[dns-operations] DNS deluge for x.p.ctrc.cc

Paul Vixie paul at vix.com
Mon Feb 27 04:50:49 UTC 2006


# I guess there are two kinds of amplification - recursive and non-recursive.
# But they both depend on the victim (supposedly) asking a question a lot of
# times.
# 
# Does it make sense that the victim would ask the same question over and
# over?  I.e. would it be practical for a dns server (whether authoritative or
# resolving) to rate-limit its response based on sourcip+query ?

yes and no.  the fact that a requestor isn't caching your responses doesn't,
by itself, justify withholding those responses.  especially negative responses,
since negative caching is optional.  but even positive caching is sometimes
impractical, like in embedded device controllers.  or someone could be doing
a lot of caching that you're not seeing, and you could see repeat queries due
to normal LRU expiry of a very hot very busy caching forwarder.  in short, we
can't just not answer because we think someone should've paid more attention
to what we said last time they asked the identical question.

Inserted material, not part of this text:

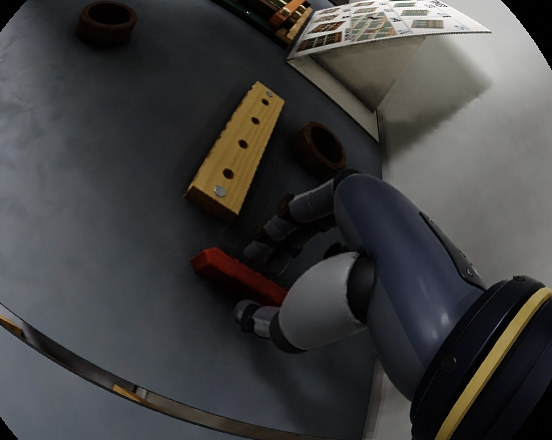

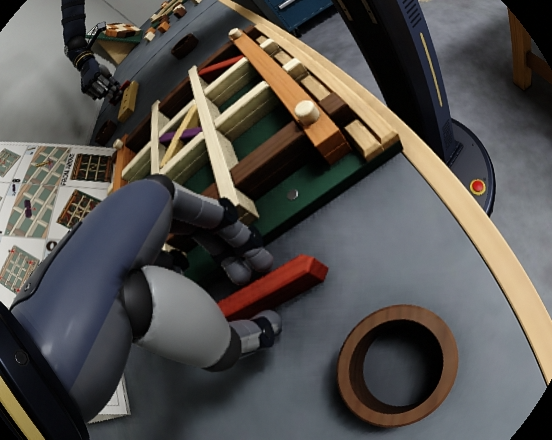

but wait, it gets better.  if you want to rate-limit, like for example you'd
like to limit each source-ip to a DSL's worth of query traffic just on the
principle that "you've gotta draw the line SOMEWHERE", then you've got to hold
some flow state.  that will have to be in non-moving-part storage, which will
likely have some kind of cache in front of it.  the number of buckets you're
willing to keep (containing state information) and the size of the cache you
can put in front of those buckets (letting your CPU run at full speed) are
"discoverable parameters" that an attacker can measure or at least estimate,
and then attack by sending enough flows (not all of them toward a victim, some
are just noise to mix up the signal) to keep you from being able to remember
enough "flow state" information, or access it fast enough through your cache,
to be able to keep from doing the harmful thing they want you to do, or to keep
doing the beneficial thing they don't want you to do, or whatever.

if you get past all those hurdles, either with massive overprovisioning, good
random number based behaviour that makes your parameters hard to guess, or
faster-than-light technology that blows away all known obstacles, then you'll
still have a rate at which you're willing to answer.  that rate is enough, if
you're one of 122K (or 580K or 1M or whatever) recursive name servers with
similar rate limits, each able to send a trickle of larger-than-the-query
responses (whether 512B or 1500B or 4KB in size) toward the victim.

so even if you could get the set of people running open recursive AND authority
servers to all deploy perfect unassailable rate limiting (which to me sounds
as hard or harder than getting the whole internet to deploy BCP38), any single
name server will still be smashable by any russian mobster or angry teenager
using trivial and undetectable methods.

the only hint of a solution i've seen in all this so far is automated shunning
of known-open-recursive + known-recent-abused name servers, in order to push
these attacks toward other UDP-based services like (authority name servers)
which are more limited in number and thus may be a more tractible battlefield.